Мне казалось, что даже мои очень консервативные родители никогда бы не поддержали эту бесчеловечную позицию. Но услышать такое от Кевина стало для меня полной неожиданностью.

– Что, если женщина не хочет быть матерью?

– Это, конечно, все меняет, хорошо, что я не женщина, – пытается отшутиться Кевин, глядя мне в глаза. – Но знаешь, иногда мне кажется, что мы дали женщинам слишком много прав и свобод, а теперь жалеем.

– Серьезно? По-моему, этот закон недопустим, – отвечаю я, не будучи уверенной в том, что мы все еще говорим об абортах, а не об эмансипации женщин в целом.

– Согласен. Я вообще привык доверять твоему мнению.
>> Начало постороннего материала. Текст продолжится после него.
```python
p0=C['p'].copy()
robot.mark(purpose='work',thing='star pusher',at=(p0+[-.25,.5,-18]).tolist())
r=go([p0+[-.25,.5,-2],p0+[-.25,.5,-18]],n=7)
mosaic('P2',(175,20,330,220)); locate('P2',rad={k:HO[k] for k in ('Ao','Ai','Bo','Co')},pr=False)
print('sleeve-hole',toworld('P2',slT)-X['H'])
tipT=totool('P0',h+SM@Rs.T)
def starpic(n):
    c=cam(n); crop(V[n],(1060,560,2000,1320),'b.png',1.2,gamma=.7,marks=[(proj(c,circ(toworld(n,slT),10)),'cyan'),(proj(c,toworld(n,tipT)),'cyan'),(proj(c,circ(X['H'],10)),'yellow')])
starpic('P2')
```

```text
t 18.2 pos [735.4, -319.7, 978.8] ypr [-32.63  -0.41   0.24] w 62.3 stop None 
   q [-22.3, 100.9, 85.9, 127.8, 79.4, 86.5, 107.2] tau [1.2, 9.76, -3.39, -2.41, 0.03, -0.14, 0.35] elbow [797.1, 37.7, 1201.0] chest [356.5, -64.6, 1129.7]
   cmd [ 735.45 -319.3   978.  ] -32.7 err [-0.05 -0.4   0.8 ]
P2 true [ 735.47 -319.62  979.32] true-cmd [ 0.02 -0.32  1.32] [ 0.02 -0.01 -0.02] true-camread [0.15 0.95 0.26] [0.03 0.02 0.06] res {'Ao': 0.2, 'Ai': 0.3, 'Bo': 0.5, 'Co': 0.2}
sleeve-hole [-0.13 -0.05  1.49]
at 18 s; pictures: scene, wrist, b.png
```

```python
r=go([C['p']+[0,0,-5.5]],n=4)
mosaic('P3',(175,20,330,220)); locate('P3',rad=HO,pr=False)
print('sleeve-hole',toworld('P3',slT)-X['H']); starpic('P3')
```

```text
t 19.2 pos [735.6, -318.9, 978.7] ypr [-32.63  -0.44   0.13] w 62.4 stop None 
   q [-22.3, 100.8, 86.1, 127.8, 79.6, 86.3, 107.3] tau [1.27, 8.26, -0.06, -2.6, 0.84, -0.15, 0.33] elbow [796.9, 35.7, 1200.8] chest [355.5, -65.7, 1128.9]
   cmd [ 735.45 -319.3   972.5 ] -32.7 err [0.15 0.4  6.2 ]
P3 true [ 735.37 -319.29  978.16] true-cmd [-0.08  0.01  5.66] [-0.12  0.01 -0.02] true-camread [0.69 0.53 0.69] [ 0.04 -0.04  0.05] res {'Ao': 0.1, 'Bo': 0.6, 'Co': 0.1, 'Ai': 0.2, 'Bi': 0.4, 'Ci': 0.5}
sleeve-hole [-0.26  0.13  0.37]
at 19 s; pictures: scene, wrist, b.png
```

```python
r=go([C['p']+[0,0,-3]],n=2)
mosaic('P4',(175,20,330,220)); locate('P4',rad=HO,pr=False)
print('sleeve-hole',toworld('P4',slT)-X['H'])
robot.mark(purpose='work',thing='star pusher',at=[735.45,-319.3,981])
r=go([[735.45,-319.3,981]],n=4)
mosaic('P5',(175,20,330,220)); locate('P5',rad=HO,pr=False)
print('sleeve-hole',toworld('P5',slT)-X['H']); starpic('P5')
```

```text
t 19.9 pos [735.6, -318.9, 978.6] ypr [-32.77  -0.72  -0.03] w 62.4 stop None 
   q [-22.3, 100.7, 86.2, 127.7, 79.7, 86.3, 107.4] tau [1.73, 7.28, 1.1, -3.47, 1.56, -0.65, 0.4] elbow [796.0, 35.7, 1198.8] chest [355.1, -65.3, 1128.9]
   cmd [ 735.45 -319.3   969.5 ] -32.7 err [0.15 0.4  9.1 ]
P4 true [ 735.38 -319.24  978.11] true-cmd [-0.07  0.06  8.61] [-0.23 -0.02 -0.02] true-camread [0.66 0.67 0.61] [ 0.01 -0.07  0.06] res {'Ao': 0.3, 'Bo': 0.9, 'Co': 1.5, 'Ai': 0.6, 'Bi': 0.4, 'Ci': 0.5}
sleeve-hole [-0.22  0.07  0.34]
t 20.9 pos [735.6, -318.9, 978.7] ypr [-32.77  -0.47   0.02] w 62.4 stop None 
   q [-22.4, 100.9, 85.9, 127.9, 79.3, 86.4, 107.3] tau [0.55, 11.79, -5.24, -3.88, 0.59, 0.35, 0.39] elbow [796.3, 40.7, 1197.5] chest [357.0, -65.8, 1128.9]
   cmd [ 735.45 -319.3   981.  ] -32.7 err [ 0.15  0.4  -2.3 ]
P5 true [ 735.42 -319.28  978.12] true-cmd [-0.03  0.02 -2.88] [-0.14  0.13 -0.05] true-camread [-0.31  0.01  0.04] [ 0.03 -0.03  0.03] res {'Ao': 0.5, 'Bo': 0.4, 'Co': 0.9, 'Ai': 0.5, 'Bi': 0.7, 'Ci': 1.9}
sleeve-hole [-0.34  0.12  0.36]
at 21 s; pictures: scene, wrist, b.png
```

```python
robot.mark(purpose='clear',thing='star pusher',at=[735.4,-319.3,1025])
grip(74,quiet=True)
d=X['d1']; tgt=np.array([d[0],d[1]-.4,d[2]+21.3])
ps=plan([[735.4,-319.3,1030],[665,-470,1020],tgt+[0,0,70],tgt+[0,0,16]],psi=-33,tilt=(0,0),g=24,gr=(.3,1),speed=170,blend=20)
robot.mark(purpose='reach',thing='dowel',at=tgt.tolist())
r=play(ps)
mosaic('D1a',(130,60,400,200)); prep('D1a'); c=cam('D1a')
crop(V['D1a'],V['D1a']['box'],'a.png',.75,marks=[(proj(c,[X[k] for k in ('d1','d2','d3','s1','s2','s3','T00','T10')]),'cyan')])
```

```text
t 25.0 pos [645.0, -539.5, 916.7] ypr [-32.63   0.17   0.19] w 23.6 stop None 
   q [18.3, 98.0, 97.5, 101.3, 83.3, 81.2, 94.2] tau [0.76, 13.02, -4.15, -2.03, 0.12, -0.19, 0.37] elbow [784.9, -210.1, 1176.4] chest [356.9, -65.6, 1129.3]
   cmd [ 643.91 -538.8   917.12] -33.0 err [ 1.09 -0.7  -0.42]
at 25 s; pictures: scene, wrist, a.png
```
– Не так быстро, ковбой. Я не просто так вспомнила об этом законе в контексте нашего дела. Вот смотри, если допустить, что все эти исследования верны, то получается, женщину еще семьдесят лет назад лишили права самостоятельно принимать решение относительно сексуальности ее будущего ребенка. То есть сегодня, когда известные люди применяют гормональную терапию в отношении своих несовершеннолетних детей в угоду их каких-то незрелых фантазий – мы это приветствуем. Но беременная женщина, которой диагностировали такую вероятную особенность развития ее ребенка, вынуждена с ней мириться… Хотя нет, о чем это я вообще говорю, у нее нет даже такой возможности! Нет доступа ни к этой информации, ни, тем более, к этим способом корректировки. Я тебе больше скажу, большинство женщин даже не догадывается об этом!